Ao invés da tendência europeia, Portugal não definiu um limite de pessoas para as celebrações de Natal, uma atitude que, correta ou não, representou um voto de confiança nos portugueses – foi a verdadeira prova de fogo – e estes definitivamente não estiveram à altura.
Não se pode alterar o passado, mas está ao nosso alcance modificar este cenário catastrófico, que se prolongará a não ser que recuperemos a união e resiliência que marcaram o segundo trimestre de 2020. Só dessa forma provaremos que a nossa consciência cívica, responsabilidade e altruísmo são dignos do mais pequeno voto de confiança.
Estávamos em 19 de março, início do primeiro confinamento geral, dia em que se registaram 785 casos de COVID-19, o pânico e medo do desconhecido eram gerais. Não sabíamos como viver a partir de casa, como vislumbrar a realidade e os entes queridos apenas a partir de ecrãs. Contudo, o receio de sair de casa era avassalador, não ousávamos questionar, tão-pouco violar, o estado de emergência. Nesses meses, a média de pessoas que ficaram em casa rondou os 61%.
Atualmente estamos com um número de infetados sensivelmente 12 vezes superior, proporções infinitamente mais alarmantes, uma avalanche de doentes internados nos hospitais, que esgotam cada vez mais a sua capacidade, aproximando-os da rutura. Em contrapartida, a percentagem de portugueses confinados neste segundo lockdown ronda os 39%, segundo dados do PÚBLICO.
É verdade que as exceções ao confinamento são hoje em maior número. O encerramento ou não das escolas tem gerado enorme celeuma. Será mera coincidência esta resistência do Primeiro-Ministro em reduzir as exceções a poucos dias das eleições presidenciais, ou manter as escolas abertas será uma decisão política premeditada? Para adensar mais esta dúvida, verifica-se um atraso na entrega dos kits informáticos aos alunos que beneficiam da ação social.
Deixou-se o tempo passar, a situação pandémica agravar-se e o Governo isentou-se de preparar um sistema de eleições adaptado a tempos de pandemia. Esta inércia conduziu às longas filas de espera no dia de voto antecipado, uma pequena amostra do que se passará no dia D, que poderá contribuir para aumentar as taxas de abstenção para níveis nunca registados.
Mediante o descontrolo da pandemia, uma grande parte da população, anestesiada face à realidade e assombrada pelas consequências que um novo confinamento acarretará para as suas vidas, focou-se nas exceções, em vez de interiorizar o rigor das regras e toda a seriedade nelas implícita.
Último dia de pré-confinamento, numa viagem de metro de regresso a casa, ouço o comentário de uma esteticista sobre a sua preocupação com os dias vindouros.

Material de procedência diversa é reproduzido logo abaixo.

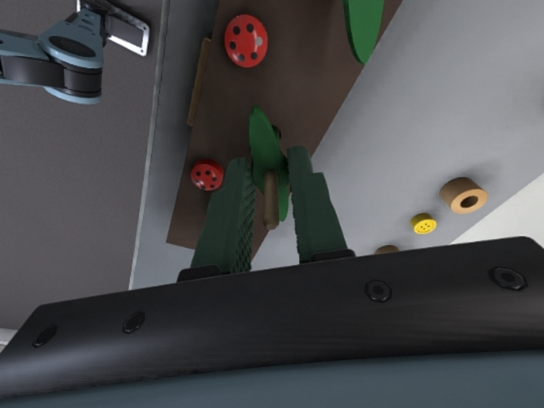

Afirmava-se nada assustada com o encerramento do estabelecimento, o conhecimento popular dizia-lhe que se trabalhou de maio a janeiro sem ser infetada, não tinha agora maior risco de o vir a ser, pelo que colocava seriamente a hipótese de continuar a atender as suas clientes no domicílio.
Durante este último ano, sofremos um processo de habituação, a nível social e emocional, não só introduzimos o covidioma no nosso vocabulário, como criamos uma redoma à nossa volta que faz com que certas notícias sejam encaradas com indiferença.

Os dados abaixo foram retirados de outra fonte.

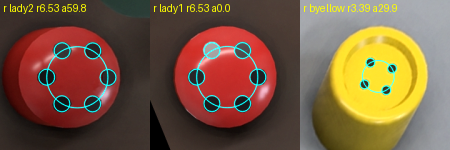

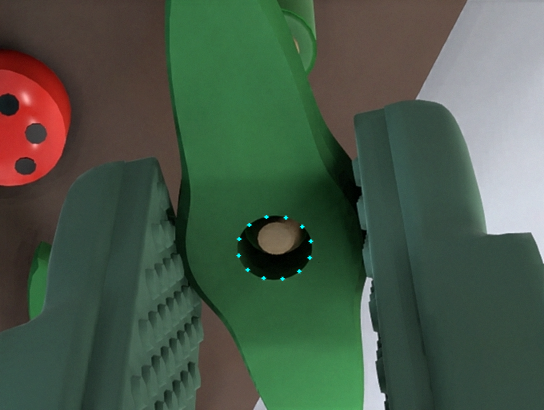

Da próxima vez que sentirmos a necessidade de sair de casa, ponderemos a essencialidade e imperatividade da saída. Sejamos racionais, não generalizemos! Juntos seremos mais fortes que o efeito da fadiga pandémica sobre nós! Ao transgredir, não só colocamos em risco a nossa vida como a dos outros, bem como contribuímos para o estrangulamento do SNS. Só protegendo-te, proteges os outros! Não o tomes como um clichê, fica em casa!